By Daniel Gross, Slate.com
December 7, 2009
It's important not to make too much out of a single economic data point. But Friday's monthly jobs report may be even better news than it seems. The unemployment rate fell to 10 percent in November, and companies shed only 11,000 payroll jobs in the month. That was much better than economists expected and was the smallest such drop since late 2007—and perhaps early indication that, as I've argued, we'll be seeing jobs growth sooner rather than later.
A look inside the report—and, again, with the caveat that it would be folly to draw too strong a conclusion from a single month's data—suggests four other reasons to be optimistic.

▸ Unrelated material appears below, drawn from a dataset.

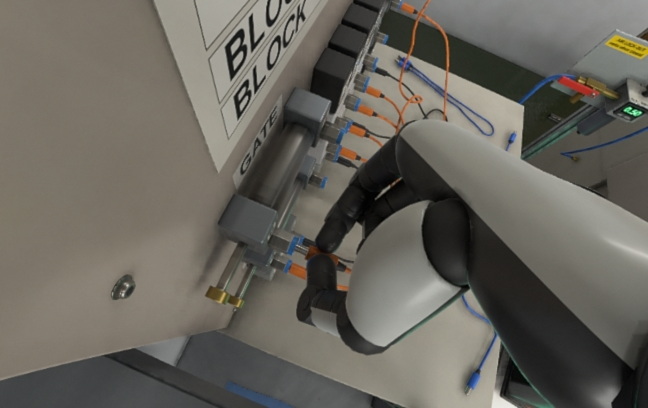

1. The trend is your friend. Yes, the payroll jobs number in November came in much better than expected. In each monthly report, the Bureau of Labor Statistics also revises the previously reported job totals for the prior two months. And in the past few months, the trend has been that the government overstates the job market's weakness in the just-completed month. In the original release for September, the government concluded the economy shed 263,000 jobs that month. A month later, however, in its October release, September's loss was revised down to 219,000. According to last Friday's release, the September job loss was actually only 139,000. The government originally said the economy lost 190,000 jobs in October, but Friday's report cut that number to only 111,000 jobs. The upshot: For the past three months, the government's first take at job loss figures has been understating the strength of the recovery. Should this trend continue, it's quite likely that when the November numbers are revised over the next two months, that 11,000 loss could turn into a gain.